Convert lb/hr to SCFM
Convert lb/hr to SCFM
(OP)
I need the formula to convert lb/hr of 20.07 mole weight gas to scfm.
J. D. Jackson B.S. M.E. & B.S. E.E.
TransContinental Engineering





RE: Convert lb/hr to SCFM
(359.05 std cu ft/1 lb-mole) = 0.2982 std cu ft/min
1 lb/hr = 0.2982 std cu ft/min
STP = 492 degrees R and 14.696 psia
Good luck,
Latexman
RE: Convert lb/hr to SCFM
I am trying to convert 19,640 lbs/hr of 20.07 mole weight gas at a temperature of 43 degrees F to SCFM.
Do I need to incorporate the temperature into the equation for a more accurate SCFM equation? Somehow logic tells me the temperature was used in a previous equation to determine the lbs/ft3 thus resulting in the flowrate of the lbs/hr. Am I correct about the temperature?

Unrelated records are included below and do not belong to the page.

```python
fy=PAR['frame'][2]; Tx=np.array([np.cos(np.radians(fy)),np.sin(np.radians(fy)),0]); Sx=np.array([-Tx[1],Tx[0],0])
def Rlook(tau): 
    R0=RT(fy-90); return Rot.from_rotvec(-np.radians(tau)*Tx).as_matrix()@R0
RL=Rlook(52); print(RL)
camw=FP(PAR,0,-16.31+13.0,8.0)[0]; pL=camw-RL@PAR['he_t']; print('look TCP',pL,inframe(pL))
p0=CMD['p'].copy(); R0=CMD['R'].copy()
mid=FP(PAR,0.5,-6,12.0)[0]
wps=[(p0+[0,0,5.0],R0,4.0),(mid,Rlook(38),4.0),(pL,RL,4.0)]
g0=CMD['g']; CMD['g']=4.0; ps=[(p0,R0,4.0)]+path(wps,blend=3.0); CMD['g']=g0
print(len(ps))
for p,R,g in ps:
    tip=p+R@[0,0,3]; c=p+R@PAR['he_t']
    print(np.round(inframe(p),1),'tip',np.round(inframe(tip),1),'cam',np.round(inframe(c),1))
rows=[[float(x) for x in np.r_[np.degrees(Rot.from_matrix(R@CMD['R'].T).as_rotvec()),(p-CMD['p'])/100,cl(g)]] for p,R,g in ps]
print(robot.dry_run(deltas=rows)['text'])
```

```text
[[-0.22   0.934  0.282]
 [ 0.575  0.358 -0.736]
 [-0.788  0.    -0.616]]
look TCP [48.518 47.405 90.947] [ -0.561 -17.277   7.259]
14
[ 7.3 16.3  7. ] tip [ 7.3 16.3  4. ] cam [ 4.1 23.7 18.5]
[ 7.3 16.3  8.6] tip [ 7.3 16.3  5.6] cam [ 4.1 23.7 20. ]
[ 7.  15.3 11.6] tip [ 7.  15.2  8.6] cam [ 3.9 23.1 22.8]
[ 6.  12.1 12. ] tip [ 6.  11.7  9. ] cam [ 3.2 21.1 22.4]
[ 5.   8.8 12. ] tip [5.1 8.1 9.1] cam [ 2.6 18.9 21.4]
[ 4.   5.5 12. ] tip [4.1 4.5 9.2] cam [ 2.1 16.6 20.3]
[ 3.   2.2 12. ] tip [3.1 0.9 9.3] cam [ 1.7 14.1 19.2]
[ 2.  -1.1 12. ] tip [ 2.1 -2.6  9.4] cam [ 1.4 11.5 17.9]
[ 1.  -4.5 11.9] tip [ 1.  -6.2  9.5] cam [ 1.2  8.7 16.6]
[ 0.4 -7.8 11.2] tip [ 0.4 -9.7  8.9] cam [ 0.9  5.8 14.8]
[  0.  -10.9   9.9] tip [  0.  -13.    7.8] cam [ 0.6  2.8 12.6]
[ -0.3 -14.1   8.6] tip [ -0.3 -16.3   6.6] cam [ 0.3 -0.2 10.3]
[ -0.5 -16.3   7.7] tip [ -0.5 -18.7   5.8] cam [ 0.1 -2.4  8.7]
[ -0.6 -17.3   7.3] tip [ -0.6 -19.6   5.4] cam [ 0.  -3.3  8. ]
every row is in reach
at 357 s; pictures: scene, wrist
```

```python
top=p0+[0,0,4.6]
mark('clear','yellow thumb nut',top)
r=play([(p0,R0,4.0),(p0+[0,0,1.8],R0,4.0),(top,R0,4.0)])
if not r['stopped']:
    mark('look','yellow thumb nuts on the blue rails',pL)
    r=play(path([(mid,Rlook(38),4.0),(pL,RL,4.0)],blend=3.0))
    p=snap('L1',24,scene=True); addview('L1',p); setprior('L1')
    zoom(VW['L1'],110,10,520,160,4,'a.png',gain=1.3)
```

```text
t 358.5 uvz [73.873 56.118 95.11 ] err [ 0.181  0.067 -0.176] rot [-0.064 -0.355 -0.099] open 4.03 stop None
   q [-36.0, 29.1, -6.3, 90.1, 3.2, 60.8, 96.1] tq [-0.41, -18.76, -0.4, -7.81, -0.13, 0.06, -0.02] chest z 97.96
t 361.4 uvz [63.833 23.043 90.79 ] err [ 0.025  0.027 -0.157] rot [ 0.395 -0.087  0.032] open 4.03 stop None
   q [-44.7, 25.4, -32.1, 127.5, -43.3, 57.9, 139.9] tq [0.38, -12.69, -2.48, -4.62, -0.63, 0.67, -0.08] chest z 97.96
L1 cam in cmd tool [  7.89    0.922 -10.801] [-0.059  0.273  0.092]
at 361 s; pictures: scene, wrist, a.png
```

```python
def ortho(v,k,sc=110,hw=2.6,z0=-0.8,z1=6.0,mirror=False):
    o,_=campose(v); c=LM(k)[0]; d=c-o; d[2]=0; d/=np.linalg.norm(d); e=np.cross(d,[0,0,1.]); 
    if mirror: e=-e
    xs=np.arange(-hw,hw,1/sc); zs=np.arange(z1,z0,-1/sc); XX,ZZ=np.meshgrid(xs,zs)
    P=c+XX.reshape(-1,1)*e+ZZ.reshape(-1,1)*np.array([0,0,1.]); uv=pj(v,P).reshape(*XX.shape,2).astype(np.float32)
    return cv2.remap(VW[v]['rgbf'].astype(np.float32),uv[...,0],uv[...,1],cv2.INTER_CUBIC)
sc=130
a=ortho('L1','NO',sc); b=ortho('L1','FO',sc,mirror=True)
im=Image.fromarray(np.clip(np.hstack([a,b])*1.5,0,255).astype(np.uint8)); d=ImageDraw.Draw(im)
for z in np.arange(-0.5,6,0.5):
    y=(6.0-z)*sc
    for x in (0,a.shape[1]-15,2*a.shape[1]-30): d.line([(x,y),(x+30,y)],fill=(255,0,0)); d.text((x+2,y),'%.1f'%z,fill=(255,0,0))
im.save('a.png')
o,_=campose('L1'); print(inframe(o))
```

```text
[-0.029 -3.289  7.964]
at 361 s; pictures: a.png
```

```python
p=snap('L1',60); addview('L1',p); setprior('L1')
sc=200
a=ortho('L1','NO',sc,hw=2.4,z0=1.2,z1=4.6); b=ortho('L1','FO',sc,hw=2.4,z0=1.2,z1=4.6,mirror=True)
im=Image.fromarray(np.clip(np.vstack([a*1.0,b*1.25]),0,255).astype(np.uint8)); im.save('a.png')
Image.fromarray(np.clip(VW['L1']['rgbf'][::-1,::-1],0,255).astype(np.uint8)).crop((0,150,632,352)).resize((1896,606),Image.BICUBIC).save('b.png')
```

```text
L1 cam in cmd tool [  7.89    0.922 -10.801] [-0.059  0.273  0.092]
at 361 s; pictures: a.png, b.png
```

J. D. Jackson B.S. M.E. & B.S. E.E.
TransContinental Engineering
RE: Convert lb/hr to SCFM
V = nRT/P
V = 1 x 10.732 x 491.67 / 14.696 = 359.05 (I hope you can figure the units)
Now, once you know the definition of the STP you need, you can figure out the V.
Good luck,
Latexman
RE: Convert lb/hr to SCFM
1.0 lbmole of gas occupies 379.49 cu.ft. @ 14.696 psia and 60 oF
This definition, I believe, is where JDJACKSON is getting his number of 379. I never discuss Scfm or other standard gas conditions without knowing the basis for it: the LB MOLES FLOW RATE. You can't go wrong with moles because they are the real "stuff" of which gas volume is made.
So the equation should be:
Scf/time @ 14.696 psia & 60 oF = [(lb/time)/MW]*379.49
You can conver to another pressure and temperature base by using the gas law, as Latexman points out. This is probably why they call Chemical Engineers "Mole Chasers".
Art Montemayor
Spring, TX
RE: Convert lb/hr to SCFM
J. D. Jackson B.S. M.E. & B.S. E.E.
TransContinental Engineering
RE: Convert lb/hr to SCFM
However, to convert moles to volume units you indeed need determine both, as cleary explained by Montemayor and Latexman.
As a small digression: ideal gas molecules are considered by the kinetic theory to be of zero volume non-interacting point particles, and the formula brought by Latexman applies.
Real gas molecules take up space and collide, and when they are close a weak electrical attractive force named the van der Waals force, plays a role. When molecules move apart they do work to overcome this force, and as a result the molecular kinetic energy drops. Thus, a rarified real gas, i.e, with low particle densities n/V, approaches ideality.
But this is another issue for another thread.